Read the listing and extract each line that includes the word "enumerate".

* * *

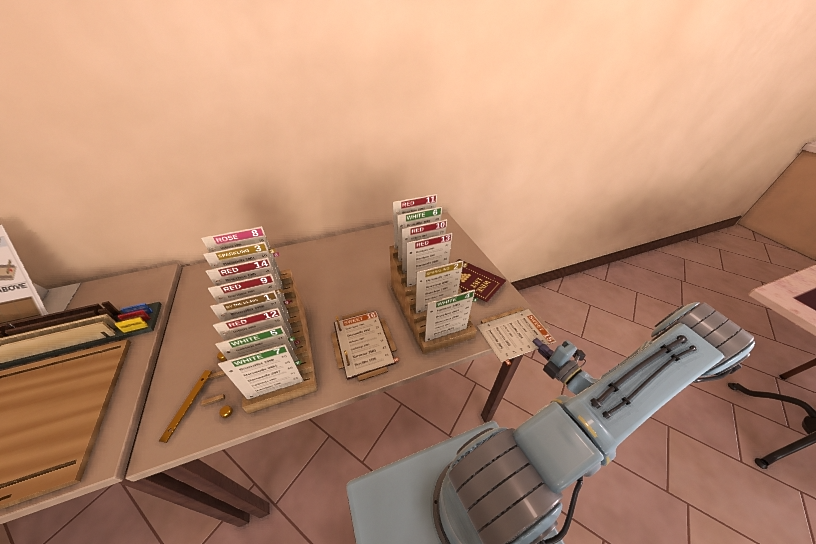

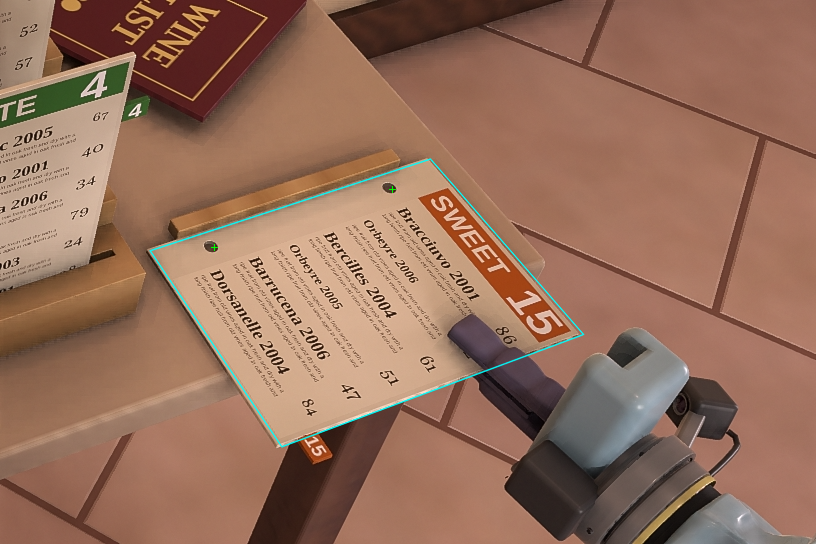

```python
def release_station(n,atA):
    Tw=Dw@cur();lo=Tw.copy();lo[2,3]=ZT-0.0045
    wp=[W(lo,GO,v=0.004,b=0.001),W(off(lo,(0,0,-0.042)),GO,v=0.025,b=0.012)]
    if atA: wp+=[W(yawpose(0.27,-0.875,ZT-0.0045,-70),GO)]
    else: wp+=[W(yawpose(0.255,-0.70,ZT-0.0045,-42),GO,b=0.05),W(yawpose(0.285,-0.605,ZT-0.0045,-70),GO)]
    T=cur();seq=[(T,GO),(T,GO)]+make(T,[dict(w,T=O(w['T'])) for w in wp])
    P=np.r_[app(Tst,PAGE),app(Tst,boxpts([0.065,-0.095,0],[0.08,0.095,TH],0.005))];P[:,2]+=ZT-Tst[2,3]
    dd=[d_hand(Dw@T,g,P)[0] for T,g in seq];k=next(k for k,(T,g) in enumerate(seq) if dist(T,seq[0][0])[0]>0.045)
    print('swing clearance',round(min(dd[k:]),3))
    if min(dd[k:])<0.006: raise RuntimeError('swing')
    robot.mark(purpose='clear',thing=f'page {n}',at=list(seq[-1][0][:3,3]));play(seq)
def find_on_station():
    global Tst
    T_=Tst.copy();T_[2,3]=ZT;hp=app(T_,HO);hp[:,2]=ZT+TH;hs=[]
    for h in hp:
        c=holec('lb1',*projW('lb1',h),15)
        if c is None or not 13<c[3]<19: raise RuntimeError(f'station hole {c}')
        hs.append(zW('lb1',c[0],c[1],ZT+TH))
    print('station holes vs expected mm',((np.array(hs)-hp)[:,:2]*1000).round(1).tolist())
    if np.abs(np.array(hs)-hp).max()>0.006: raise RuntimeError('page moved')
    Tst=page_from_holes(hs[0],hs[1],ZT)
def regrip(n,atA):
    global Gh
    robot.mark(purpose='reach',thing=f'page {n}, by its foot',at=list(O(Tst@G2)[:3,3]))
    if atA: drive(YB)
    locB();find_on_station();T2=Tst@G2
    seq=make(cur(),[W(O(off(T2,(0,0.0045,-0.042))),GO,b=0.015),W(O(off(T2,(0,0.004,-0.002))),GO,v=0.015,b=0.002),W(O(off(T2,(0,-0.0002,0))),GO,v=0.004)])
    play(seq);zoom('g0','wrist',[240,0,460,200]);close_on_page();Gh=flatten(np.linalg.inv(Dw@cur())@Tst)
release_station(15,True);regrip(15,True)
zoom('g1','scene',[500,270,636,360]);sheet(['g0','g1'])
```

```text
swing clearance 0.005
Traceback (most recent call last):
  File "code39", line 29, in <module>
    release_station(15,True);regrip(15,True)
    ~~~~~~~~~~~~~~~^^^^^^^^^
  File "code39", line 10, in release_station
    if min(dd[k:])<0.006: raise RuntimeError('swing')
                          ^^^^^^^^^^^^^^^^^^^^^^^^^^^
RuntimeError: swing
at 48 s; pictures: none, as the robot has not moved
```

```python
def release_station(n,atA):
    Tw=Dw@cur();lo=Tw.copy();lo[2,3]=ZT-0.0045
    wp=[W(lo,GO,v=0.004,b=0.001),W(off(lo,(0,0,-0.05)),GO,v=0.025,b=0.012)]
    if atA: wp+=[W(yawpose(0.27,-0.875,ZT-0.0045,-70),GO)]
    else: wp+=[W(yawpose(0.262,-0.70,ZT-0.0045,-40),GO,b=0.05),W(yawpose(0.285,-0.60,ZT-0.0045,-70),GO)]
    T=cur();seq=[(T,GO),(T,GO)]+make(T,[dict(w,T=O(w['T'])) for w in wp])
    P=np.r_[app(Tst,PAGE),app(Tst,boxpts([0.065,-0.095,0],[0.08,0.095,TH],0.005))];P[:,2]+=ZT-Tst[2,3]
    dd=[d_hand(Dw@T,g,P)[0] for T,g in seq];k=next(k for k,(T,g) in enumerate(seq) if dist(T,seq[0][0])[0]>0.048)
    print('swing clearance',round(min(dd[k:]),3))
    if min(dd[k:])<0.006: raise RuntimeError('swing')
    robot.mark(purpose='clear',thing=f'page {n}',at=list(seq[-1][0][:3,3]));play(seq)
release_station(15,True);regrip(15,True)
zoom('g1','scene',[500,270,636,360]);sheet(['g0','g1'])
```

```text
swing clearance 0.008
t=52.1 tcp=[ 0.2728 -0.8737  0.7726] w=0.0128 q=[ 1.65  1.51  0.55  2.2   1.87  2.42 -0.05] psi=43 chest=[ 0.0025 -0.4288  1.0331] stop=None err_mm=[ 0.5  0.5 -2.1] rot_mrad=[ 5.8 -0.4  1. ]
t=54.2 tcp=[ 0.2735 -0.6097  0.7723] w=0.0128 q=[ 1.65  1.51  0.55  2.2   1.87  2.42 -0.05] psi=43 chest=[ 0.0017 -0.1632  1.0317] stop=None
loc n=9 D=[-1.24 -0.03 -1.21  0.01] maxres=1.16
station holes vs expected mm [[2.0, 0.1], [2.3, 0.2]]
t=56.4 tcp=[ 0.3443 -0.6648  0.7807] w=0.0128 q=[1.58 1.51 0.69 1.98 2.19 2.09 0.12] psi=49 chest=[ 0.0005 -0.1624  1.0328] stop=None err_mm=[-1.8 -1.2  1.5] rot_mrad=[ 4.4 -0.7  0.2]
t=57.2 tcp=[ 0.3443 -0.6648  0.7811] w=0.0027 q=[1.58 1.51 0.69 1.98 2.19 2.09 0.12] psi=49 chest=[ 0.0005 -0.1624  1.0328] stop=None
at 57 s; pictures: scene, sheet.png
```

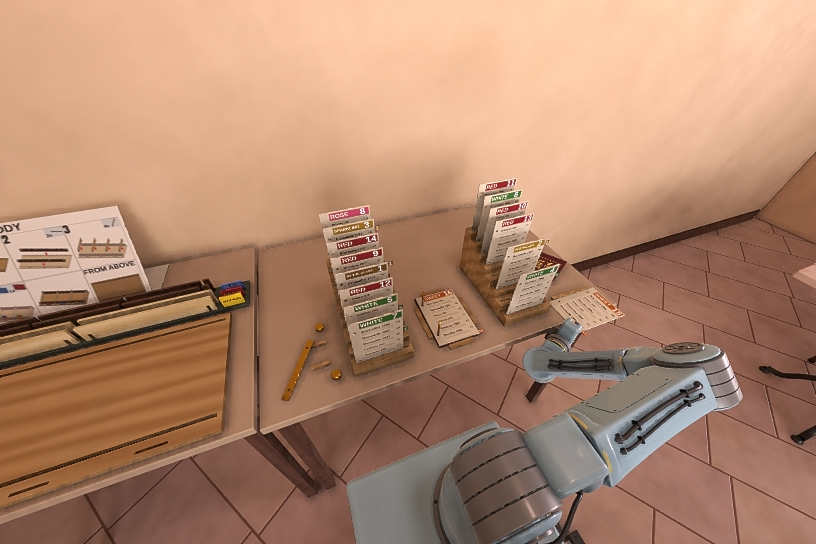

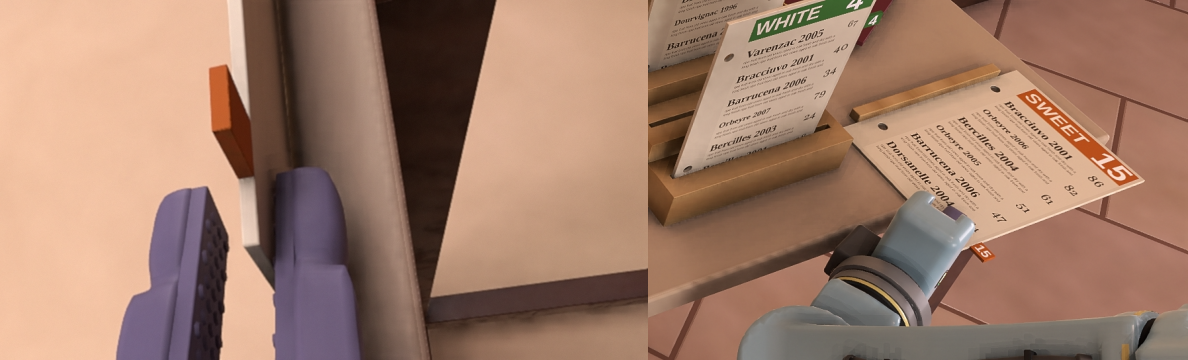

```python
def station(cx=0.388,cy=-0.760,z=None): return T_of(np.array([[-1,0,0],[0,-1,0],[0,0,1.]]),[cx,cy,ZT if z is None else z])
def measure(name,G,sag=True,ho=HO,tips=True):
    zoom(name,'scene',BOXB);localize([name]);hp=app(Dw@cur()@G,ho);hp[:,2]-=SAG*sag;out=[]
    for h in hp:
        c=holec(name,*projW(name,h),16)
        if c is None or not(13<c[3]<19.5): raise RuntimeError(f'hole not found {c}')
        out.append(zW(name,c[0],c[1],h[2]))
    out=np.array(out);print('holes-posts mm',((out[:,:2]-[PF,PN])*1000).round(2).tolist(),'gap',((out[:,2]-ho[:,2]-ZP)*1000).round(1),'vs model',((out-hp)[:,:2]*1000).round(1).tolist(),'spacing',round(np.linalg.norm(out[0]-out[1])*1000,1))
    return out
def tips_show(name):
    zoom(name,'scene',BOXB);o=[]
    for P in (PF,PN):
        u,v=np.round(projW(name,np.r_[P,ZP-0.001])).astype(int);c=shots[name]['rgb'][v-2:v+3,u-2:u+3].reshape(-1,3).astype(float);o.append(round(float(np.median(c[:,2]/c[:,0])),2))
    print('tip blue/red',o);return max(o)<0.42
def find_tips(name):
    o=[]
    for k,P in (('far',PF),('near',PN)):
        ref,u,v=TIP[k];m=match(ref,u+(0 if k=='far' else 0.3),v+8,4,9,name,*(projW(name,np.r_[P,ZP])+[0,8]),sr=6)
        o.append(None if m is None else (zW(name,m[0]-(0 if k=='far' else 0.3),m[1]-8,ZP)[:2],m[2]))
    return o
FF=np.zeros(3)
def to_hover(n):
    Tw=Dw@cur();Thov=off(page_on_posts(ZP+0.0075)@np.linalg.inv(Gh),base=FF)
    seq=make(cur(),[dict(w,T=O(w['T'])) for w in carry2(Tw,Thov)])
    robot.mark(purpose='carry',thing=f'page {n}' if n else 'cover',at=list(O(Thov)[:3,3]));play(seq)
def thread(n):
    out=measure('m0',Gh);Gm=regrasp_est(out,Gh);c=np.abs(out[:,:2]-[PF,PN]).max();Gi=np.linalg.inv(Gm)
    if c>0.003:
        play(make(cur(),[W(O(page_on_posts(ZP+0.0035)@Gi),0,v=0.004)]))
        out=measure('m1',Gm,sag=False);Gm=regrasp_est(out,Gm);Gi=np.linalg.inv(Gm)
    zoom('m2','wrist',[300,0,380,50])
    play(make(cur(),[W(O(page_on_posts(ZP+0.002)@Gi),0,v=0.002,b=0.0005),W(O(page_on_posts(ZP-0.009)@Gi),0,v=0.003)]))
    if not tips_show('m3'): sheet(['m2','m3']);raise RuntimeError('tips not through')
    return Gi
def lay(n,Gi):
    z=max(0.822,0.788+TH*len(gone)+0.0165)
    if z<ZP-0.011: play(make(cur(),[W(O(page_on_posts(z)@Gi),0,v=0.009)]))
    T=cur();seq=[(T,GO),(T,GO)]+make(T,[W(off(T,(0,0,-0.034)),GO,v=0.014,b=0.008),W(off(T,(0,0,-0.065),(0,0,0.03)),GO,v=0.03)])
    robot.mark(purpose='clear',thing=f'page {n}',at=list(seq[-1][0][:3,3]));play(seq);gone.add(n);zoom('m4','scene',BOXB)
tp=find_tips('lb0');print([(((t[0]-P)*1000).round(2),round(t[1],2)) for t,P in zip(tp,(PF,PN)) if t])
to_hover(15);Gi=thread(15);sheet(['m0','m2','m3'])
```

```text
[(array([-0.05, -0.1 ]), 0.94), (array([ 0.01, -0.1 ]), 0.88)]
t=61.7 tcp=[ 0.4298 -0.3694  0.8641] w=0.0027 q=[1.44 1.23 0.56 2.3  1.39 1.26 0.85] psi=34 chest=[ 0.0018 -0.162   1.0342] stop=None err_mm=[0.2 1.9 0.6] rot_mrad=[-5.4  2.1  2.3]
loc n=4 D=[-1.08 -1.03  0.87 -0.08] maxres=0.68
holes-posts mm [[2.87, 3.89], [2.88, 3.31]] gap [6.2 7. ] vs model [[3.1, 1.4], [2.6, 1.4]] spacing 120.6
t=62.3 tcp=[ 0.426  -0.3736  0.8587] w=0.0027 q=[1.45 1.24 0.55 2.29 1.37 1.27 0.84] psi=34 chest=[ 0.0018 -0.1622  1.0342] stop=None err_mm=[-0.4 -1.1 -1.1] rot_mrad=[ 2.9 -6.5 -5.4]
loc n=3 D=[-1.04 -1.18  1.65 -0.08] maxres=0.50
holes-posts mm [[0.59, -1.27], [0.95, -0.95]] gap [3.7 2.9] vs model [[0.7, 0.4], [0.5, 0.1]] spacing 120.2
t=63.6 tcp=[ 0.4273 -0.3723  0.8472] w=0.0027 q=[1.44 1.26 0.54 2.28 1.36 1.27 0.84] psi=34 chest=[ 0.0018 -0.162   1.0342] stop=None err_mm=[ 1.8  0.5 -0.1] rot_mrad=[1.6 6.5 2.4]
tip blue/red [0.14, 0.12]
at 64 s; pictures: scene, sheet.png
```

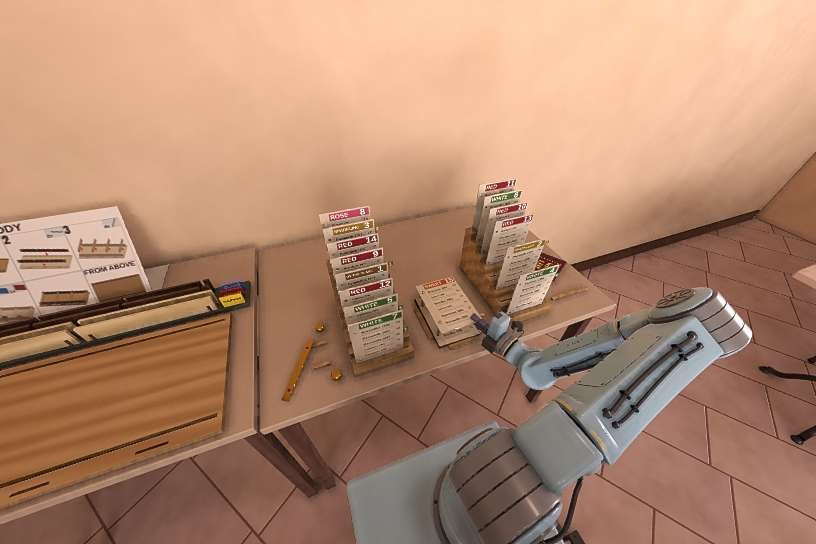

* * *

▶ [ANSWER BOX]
    dd=[d_hand(Dw@T,g,P)[0] for T,g in seq];k=next(k for k,(T,g) in enumerate(seq) if dist(T,seq[0][0])[0]>0.045)
    dd=[d_hand(Dw@T,g,P)[0] for T,g in seq];k=next(k for k,(T,g) in enumerate(seq) if dist(T,seq[0][0])[0]>0.048)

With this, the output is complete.